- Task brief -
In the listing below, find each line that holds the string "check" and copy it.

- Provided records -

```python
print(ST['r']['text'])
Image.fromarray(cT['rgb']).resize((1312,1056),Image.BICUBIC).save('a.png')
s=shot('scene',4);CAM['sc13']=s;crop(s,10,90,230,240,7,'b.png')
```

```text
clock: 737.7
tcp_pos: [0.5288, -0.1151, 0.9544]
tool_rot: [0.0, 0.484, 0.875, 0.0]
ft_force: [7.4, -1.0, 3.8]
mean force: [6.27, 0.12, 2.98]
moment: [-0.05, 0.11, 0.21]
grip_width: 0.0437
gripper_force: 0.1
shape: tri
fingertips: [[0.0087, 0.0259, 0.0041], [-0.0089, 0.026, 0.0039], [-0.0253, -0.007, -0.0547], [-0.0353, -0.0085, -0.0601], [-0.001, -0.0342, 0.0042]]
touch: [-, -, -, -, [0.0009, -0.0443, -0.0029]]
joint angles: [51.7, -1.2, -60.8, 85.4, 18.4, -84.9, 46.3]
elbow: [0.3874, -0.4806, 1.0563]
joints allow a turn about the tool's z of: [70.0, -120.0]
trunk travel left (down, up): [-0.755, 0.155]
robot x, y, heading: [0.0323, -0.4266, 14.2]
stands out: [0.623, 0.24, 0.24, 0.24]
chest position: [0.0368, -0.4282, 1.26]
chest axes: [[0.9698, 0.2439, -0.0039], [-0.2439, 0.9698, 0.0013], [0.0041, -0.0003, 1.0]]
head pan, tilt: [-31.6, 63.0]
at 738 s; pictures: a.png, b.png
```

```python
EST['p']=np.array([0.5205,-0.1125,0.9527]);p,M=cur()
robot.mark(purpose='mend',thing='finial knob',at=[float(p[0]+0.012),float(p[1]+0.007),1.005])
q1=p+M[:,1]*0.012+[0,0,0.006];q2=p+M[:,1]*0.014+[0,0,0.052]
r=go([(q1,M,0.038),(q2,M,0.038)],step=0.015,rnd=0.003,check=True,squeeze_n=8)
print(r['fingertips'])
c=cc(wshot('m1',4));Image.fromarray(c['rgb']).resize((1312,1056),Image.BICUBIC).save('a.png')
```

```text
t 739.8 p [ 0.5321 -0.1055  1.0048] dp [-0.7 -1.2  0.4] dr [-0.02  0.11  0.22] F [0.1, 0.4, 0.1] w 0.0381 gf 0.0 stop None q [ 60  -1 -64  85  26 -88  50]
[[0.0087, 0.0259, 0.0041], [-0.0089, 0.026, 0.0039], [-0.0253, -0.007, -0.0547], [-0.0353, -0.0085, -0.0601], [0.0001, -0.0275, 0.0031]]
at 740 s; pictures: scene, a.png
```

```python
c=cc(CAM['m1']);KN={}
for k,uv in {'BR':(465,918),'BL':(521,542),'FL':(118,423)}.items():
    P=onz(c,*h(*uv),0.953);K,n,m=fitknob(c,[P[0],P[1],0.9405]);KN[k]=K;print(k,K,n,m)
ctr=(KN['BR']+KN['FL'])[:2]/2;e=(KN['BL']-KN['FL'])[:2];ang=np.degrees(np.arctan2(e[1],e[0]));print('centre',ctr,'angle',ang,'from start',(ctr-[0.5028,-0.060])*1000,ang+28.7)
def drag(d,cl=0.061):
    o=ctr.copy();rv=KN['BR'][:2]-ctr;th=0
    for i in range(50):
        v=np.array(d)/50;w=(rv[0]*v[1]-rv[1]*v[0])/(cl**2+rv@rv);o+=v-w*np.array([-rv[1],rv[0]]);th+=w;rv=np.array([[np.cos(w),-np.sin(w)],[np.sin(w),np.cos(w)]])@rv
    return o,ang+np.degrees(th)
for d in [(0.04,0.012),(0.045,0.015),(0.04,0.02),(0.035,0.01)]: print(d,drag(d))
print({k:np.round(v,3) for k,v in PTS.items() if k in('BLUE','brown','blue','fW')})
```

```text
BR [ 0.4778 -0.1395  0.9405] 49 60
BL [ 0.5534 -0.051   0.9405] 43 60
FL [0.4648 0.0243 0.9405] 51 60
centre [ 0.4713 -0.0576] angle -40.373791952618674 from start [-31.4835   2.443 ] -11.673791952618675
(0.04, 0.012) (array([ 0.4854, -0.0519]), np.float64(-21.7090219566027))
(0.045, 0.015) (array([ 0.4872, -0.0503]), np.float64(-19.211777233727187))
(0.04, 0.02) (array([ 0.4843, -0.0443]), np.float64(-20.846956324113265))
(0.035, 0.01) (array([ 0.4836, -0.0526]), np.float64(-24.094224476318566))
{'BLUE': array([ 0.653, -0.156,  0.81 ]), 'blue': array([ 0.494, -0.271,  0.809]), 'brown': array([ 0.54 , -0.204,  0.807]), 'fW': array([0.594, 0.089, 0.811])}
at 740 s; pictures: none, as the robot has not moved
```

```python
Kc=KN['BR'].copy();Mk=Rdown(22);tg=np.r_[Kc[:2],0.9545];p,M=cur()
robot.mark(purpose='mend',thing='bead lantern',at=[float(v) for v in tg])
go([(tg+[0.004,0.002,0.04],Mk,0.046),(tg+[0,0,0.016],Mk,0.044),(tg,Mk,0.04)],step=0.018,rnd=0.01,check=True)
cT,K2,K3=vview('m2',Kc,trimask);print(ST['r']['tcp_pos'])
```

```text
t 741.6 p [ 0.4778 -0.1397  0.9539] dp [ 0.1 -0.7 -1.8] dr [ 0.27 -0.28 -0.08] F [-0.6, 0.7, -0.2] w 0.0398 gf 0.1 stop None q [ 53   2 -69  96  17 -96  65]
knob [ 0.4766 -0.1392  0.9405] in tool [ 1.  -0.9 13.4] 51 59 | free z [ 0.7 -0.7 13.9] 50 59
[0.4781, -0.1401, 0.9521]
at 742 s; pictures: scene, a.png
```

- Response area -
r=go([(q1,M,0.038),(q2,M,0.038)],step=0.015,rnd=0.003,check=True,squeeze_n=8)
go([(tg+[0.004,0.002,0.04],Mk,0.046),(tg+[0,0,0.016],Mk,0.044),(tg,Mk,0.04)],step=0.018,rnd=0.01,check=True)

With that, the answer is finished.